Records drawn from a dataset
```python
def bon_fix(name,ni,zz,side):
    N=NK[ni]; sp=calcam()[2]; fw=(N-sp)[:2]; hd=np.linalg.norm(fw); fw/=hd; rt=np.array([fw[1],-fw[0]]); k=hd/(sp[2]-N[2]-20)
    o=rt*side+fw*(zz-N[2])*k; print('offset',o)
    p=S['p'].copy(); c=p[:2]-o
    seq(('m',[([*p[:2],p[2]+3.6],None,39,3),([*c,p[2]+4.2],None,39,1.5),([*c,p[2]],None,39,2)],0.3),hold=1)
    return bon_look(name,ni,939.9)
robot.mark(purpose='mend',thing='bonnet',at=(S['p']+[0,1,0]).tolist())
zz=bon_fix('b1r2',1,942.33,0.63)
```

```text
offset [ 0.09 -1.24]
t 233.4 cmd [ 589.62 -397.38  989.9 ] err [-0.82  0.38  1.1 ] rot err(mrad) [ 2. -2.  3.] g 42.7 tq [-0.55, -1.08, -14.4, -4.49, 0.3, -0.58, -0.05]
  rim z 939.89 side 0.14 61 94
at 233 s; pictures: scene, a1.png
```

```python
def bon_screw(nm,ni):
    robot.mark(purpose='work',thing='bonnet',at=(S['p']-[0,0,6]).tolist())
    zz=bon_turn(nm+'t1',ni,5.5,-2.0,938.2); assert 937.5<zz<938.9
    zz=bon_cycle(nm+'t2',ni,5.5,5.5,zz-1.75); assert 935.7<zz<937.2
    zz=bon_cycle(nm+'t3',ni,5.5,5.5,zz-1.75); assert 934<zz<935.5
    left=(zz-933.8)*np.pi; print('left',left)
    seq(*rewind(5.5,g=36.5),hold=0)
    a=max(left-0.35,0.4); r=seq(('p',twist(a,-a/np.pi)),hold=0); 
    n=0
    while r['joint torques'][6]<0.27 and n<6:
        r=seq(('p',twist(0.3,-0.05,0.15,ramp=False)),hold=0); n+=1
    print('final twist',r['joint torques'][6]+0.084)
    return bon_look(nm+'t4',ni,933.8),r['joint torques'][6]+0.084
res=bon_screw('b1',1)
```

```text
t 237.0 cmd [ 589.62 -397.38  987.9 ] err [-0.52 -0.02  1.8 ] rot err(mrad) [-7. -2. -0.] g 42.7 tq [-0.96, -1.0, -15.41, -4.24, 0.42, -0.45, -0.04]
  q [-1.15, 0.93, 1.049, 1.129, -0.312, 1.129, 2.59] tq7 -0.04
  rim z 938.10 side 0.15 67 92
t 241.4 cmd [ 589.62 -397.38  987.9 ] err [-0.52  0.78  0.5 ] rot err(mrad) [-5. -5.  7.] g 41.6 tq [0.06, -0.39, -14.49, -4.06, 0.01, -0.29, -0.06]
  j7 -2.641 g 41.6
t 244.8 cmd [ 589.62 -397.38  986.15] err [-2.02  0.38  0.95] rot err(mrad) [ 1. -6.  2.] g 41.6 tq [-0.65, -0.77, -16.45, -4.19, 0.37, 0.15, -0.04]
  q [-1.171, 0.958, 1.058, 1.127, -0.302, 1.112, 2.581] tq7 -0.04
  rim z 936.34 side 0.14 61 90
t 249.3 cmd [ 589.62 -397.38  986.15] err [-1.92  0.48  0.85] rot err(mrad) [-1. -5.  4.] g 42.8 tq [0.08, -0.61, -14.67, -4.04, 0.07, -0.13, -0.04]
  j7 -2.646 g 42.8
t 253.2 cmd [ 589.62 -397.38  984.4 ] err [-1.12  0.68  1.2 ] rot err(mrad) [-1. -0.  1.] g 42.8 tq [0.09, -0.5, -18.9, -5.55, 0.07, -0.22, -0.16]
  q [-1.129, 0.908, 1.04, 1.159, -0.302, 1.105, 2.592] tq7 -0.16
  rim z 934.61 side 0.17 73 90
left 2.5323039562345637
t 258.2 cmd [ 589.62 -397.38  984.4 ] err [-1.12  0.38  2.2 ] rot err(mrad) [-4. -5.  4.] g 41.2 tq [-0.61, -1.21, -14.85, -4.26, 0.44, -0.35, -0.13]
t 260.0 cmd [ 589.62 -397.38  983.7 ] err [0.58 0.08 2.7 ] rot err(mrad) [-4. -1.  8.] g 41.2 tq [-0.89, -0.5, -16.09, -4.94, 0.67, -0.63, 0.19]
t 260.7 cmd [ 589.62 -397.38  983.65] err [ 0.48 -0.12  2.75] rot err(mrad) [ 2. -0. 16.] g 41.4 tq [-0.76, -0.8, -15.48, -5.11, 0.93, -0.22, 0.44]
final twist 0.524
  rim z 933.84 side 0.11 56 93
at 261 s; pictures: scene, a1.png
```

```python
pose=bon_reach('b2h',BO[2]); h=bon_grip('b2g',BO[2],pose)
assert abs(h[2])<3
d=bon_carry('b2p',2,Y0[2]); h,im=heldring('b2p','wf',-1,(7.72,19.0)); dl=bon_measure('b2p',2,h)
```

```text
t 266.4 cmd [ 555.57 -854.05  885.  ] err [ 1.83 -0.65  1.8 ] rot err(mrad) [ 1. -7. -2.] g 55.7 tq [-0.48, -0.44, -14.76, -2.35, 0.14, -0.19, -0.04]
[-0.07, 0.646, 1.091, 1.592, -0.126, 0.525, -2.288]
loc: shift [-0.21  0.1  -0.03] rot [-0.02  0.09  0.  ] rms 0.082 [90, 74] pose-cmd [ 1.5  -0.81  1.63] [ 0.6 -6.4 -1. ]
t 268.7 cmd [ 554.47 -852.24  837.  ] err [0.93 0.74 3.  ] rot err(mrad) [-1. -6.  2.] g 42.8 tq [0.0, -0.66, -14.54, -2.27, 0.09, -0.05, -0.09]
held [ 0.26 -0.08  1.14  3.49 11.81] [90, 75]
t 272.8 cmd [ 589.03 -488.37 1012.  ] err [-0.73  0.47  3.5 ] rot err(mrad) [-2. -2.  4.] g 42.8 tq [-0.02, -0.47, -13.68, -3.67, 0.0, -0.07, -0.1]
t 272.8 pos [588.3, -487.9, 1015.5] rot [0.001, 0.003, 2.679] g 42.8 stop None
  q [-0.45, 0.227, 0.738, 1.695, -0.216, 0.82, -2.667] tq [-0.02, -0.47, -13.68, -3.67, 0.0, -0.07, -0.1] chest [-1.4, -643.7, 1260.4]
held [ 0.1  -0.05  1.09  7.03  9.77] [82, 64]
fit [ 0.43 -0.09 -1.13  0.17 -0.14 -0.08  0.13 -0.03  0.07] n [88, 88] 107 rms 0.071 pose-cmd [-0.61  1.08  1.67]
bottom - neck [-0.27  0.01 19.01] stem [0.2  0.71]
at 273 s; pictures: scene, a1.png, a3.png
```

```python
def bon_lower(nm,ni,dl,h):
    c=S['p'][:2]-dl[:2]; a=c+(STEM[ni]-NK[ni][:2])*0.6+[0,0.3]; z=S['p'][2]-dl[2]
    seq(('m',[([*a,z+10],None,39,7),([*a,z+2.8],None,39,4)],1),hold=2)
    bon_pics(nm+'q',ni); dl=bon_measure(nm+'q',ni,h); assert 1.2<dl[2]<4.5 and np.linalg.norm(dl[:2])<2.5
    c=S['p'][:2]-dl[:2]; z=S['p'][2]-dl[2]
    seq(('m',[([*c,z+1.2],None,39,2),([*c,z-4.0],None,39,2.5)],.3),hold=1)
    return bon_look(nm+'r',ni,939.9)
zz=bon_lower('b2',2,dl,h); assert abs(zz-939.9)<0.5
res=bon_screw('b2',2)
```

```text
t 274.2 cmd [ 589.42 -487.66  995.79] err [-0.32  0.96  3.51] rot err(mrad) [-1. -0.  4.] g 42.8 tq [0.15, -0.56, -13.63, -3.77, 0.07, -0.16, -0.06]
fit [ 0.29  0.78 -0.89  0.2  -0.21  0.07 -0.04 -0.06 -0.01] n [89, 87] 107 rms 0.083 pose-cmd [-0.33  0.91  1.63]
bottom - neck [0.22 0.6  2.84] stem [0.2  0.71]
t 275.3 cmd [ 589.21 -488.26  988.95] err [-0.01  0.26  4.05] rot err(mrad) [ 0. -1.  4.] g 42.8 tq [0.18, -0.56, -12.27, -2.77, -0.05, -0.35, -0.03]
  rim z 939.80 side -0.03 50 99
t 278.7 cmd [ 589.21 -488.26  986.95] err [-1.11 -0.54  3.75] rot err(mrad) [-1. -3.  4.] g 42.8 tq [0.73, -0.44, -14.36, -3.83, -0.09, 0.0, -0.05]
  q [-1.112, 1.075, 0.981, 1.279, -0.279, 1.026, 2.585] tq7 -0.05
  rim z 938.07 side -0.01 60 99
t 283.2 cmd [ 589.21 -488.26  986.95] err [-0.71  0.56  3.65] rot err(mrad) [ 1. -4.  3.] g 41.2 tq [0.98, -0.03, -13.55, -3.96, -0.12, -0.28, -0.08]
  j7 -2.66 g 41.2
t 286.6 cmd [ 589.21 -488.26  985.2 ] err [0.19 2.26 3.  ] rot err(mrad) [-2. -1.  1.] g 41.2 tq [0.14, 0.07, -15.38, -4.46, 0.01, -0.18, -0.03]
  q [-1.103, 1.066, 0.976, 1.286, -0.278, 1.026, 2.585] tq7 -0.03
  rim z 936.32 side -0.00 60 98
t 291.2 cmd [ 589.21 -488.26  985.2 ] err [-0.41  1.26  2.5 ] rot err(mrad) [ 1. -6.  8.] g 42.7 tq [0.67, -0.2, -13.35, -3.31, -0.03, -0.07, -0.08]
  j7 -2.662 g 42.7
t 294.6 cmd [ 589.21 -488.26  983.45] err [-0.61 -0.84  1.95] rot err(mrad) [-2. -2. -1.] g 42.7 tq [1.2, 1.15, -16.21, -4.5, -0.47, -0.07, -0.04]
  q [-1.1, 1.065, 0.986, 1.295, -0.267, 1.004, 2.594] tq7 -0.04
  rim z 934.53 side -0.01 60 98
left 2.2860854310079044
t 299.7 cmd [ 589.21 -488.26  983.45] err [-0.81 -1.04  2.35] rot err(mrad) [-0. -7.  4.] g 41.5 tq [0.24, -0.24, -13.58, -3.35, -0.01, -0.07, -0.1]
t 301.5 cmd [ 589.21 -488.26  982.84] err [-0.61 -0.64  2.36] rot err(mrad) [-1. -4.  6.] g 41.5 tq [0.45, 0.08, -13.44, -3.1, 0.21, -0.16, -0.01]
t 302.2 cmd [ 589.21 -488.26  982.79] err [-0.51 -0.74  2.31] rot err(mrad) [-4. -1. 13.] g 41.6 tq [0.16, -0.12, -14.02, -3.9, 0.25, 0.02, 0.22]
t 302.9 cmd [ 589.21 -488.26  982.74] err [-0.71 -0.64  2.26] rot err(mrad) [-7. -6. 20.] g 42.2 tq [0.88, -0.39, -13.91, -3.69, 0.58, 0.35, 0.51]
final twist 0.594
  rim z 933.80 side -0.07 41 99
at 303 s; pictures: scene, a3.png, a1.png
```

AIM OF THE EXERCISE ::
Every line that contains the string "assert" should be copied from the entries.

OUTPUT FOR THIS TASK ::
    zz=bon_turn(nm+'t1',ni,5.5,-2.0,938.2); assert 937.5<zz<938.9
    zz=bon_cycle(nm+'t2',ni,5.5,5.5,zz-1.75); assert 935.7<zz<937.2
    zz=bon_cycle(nm+'t3',ni,5.5,5.5,zz-1.75); assert 934<zz<935.5
assert abs(h[2])<3
    bon_pics(nm+'q',ni); dl=bon_measure(nm+'q',ni,h); assert 1.2<dl[2]<4.5 and np.linalg.norm(dl[:2])<2.5
zz=bon_lower('b2',2,dl,h); assert abs(zz-939.9)<0.5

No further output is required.